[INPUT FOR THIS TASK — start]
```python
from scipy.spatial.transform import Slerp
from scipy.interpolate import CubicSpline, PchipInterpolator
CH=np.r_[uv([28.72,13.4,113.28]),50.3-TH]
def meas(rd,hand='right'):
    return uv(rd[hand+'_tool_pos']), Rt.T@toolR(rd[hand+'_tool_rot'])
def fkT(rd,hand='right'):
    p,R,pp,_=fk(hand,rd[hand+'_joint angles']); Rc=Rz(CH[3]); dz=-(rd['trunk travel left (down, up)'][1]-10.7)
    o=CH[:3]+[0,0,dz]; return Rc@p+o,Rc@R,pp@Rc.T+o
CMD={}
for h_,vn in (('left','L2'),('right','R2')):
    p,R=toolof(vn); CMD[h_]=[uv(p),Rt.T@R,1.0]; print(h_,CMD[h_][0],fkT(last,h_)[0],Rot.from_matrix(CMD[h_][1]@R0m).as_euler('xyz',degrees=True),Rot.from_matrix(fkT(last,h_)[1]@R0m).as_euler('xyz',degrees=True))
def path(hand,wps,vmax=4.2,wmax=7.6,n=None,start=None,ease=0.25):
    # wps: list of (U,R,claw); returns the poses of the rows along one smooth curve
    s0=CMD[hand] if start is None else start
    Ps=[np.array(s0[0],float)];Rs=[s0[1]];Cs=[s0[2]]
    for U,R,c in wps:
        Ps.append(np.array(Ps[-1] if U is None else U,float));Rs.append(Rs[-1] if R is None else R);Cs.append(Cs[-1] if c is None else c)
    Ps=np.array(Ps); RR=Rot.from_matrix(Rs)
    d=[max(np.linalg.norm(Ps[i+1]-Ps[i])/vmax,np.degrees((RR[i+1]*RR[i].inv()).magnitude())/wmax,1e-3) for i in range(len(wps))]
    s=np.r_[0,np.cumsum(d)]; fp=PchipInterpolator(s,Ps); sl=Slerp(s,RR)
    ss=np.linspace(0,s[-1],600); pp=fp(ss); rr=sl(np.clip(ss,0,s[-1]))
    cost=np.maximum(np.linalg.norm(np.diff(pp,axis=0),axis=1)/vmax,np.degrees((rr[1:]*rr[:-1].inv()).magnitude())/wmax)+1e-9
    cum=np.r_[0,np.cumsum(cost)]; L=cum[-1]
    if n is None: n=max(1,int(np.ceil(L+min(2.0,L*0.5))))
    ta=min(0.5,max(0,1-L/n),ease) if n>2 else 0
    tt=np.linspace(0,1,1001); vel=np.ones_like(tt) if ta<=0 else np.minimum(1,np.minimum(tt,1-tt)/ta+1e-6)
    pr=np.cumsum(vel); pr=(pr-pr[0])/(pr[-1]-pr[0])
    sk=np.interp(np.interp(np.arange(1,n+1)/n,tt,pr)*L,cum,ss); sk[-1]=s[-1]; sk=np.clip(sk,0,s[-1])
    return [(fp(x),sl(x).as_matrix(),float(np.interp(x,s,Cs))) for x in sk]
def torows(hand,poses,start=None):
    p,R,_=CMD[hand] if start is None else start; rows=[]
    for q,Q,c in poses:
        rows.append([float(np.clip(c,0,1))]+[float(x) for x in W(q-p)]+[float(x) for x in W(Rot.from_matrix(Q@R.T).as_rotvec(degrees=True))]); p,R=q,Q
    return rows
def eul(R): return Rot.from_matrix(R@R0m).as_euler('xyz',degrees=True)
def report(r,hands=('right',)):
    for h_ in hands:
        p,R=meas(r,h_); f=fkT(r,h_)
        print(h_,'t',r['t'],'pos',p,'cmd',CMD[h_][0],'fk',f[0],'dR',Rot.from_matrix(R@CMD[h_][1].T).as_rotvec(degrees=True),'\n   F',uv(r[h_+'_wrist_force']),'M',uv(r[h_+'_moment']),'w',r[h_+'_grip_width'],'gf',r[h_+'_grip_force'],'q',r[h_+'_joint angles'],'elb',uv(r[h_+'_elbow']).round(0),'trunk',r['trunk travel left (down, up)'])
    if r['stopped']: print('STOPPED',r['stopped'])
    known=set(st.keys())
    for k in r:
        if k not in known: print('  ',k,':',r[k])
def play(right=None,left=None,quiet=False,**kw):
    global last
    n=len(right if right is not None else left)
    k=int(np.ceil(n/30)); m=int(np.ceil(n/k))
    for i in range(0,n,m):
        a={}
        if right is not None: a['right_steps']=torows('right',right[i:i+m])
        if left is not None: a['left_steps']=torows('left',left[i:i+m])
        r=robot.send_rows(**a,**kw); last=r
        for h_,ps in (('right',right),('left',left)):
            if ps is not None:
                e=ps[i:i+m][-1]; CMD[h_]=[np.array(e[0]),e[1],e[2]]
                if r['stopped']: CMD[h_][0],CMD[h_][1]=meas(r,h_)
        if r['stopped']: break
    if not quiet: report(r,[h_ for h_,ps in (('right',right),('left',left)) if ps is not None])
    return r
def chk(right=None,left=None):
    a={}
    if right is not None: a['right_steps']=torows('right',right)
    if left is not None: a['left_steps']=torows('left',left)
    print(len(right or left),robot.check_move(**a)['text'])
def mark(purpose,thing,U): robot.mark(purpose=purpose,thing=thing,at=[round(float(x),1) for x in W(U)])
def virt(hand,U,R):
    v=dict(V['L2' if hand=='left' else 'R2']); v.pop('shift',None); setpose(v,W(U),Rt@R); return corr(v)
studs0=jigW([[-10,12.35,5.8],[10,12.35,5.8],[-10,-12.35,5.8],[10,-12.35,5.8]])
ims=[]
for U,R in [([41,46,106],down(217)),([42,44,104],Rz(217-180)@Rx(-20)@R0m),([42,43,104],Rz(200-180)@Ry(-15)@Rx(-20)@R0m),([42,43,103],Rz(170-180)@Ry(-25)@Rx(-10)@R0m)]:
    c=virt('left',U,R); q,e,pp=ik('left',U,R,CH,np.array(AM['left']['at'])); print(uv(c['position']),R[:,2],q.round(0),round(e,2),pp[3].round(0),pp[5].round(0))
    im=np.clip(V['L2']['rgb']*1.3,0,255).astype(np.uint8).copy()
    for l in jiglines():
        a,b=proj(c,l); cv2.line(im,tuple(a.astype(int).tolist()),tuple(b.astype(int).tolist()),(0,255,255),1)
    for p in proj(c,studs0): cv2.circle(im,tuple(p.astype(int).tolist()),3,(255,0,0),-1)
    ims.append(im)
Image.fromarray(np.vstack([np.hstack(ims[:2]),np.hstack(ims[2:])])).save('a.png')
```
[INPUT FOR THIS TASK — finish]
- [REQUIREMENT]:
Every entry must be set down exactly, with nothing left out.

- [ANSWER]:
```python
from scipy.spatial.transform import Slerp
from scipy.interpolate import CubicSpline, PchipInterpolator
CH=np.r_[uv([28.72,13.4,113.28]),50.3-TH]
def meas(rd,hand='right'):
    return uv(rd[hand+'_tool_pos']), Rt.T@toolR(rd[hand+'_tool_rot'])
def fkT(rd,hand='right'):
    p,R,pp,_=fk(hand,rd[hand+'_joint angles']); Rc=Rz(CH[3]); dz=-(rd['trunk travel left (down, up)'][1]-10.7)
    o=CH[:3]+[0,0,dz]; return Rc@p+o,Rc@R,pp@Rc.T+o
CMD={}
for h_,vn in (('left','L2'),('right','R2')):
    p,R=toolof(vn); CMD[h_]=[uv(p),Rt.T@R,1.0]; print(h_,CMD[h_][0],fkT(last,h_)[0],Rot.from_matrix(CMD[h_][1]@R0m).as_euler('xyz',degrees=True),Rot.from_matrix(fkT(last,h_)[1]@R0m).as_euler('xyz',degrees=True))
def path(hand,wps,vmax=4.2,wmax=7.6,n=None,start=None,ease=0.25):
    # wps: list of (U,R,claw); returns the poses of the rows along one smooth curve
    s0=CMD[hand] if start is None else start
    Ps=[np.array(s0[0],float)];Rs=[s0[1]];Cs=[s0[2]]
    for U,R,c in wps:
        Ps.append(np.array(Ps[-1] if U is None else U,float));Rs.append(Rs[-1] if R is None else R);Cs.append(Cs[-1] if c is None else c)
    Ps=np.array(Ps); RR=Rot.from_matrix(Rs)
    d=[max(np.linalg.norm(Ps[i+1]-Ps[i])/vmax,np.degrees((RR[i+1]*RR[i].inv()).magnitude())/wmax,1e-3) for i in range(len(wps))]
    s=np.r_[0,np.cumsum(d)]; fp=PchipInterpolator(s,Ps); sl=Slerp(s,RR)
    ss=np.linspace(0,s[-1],600); pp=fp(ss); rr=sl(np.clip(ss,0,s[-1]))
    cost=np.maximum(np.linalg.norm(np.diff(pp,axis=0),axis=1)/vmax,np.degrees((rr[1:]*rr[:-1].inv()).magnitude())/wmax)+1e-9
    cum=np.r_[0,np.cumsum(cost)]; L=cum[-1]
    if n is None: n=max(1,int(np.ceil(L+min(2.0,L*0.5))))
    ta=min(0.5,max(0,1-L/n),ease) if n>2 else 0
    tt=np.linspace(0,1,1001); vel=np.ones_like(tt) if ta<=0 else np.minimum(1,np.minimum(tt,1-tt)/ta+1e-6)
    pr=np.cumsum(vel); pr=(pr-pr[0])/(pr[-1]-pr[0])
    sk=np.interp(np.interp(np.arange(1,n+1)/n,tt,pr)*L,cum,ss); sk[-1]=s[-1]; sk=np.clip(sk,0,s[-1])
    return [(fp(x),sl(x).as_matrix(),float(np.interp(x,s,Cs))) for x in sk]
def torows(hand,poses,start=None):
    p,R,_=CMD[hand] if start is None else start; rows=[]
    for q,Q,c in poses:
        rows.append([float(np.clip(c,0,1))]+[float(x) for x in W(q-p)]+[float(x) for x in W(Rot.from_matrix(Q@R.T).as_rotvec(degrees=True))]); p,R=q,Q
    return rows
def eul(R): return Rot.from_matrix(R@R0m).as_euler('xyz',degrees=True)
def report(r,hands=('right',)):
    for h_ in hands:
        p,R=meas(r,h_); f=fkT(r,h_)
        print(h_,'t',r['t'],'pos',p,'cmd',CMD[h_][0],'fk',f[0],'dR',Rot.from_matrix(R@CMD[h_][1].T).as_rotvec(degrees=True),'\n   F',uv(r[h_+'_wrist_force']),'M',uv(r[h_+'_moment']),'w',r[h_+'_grip_width'],'gf',r[h_+'_grip_force'],'q',r[h_+'_joint angles'],'elb',uv(r[h_+'_elbow']).round(0),'trunk',r['trunk travel left (down, up)'])
    if r['stopped']: print('STOPPED',r['stopped'])
    known=set(st.keys())
    for k in r:
        if k not in known: print('  ',k,':',r[k])
def play(right=None,left=None,quiet=False,**kw):
    global last
    n=len(right if right is not None else left)
    k=int(np.ceil(n/30)); m=int(np.ceil(n/k))
    for i in range(0,n,m):
        a={}
        if right is not None: a['right_steps']=torows('right',right[i:i+m])
        if left is not None: a['left_steps']=torows('left',left[i:i+m])
        r=robot.send_rows(**a,**kw); last=r
        for h_,ps in (('right',right),('left',left)):
            if ps is not None:
                e=ps[i:i+m][-1]; CMD[h_]=[np.array(e[0]),e[1],e[2]]
                if r['stopped']: CMD[h_][0],CMD[h_][1]=meas(r,h_)
        if r['stopped']: break
    if not quiet: report(r,[h_ for h_,ps in (('right',right),('left',left)) if ps is not None])
    return r
def chk(right=None,left=None):
    a={}
    if right is not None: a['right_steps']=torows('right',right)
    if left is not None: a['left_steps']=torows('left',left)
    print(len(right or left),robot.check_move(**a)['text'])
def mark(purpose,thing,U): robot.mark(purpose=purpose,thing=thing,at=[round(float(x),1) for x in W(U)])
def virt(hand,U,R):
    v=dict(V['L2' if hand=='left' else 'R2']); v.pop('shift',None); setpose(v,W(U),Rt@R); return corr(v)
studs0=jigW([[-10,12.35,5.8],[10,12.35,5.8],[-10,-12.35,5.8],[10,-12.35,5.8]])
ims=[]
for U,R in [([41,46,106],down(217)),([42,44,104],Rz(217-180)@Rx(-20)@R0m),([42,43,104],Rz(200-180)@Ry(-15)@Rx(-20)@R0m),([42,43,103],Rz(170-180)@Ry(-25)@Rx(-10)@R0m)]:
    c=virt('left',U,R); q,e,pp=ik('left',U,R,CH,np.array(AM['left']['at'])); print(uv(c['position']),R[:,2],q.round(0),round(e,2),pp[3].round(0),pp[5].round(0))
    im=np.clip(V['L2']['rgb']*1.3,0,255).astype(np.uint8).copy()
    for l in jiglines():
        a,b=proj(c,l); cv2.line(im,tuple(a.astype(int).tolist()),tuple(b.astype(int).tolist()),(0,255,255),1)
    for p in proj(c,studs0): cv2.circle(im,tuple(p.astype(int).tolist()),3,(255,0,0),-1)
    ims.append(im)
Image.fromarray(np.vstack([np.hstack(ims[:2]),np.hstack(ims[2:])])).save('a.png')
```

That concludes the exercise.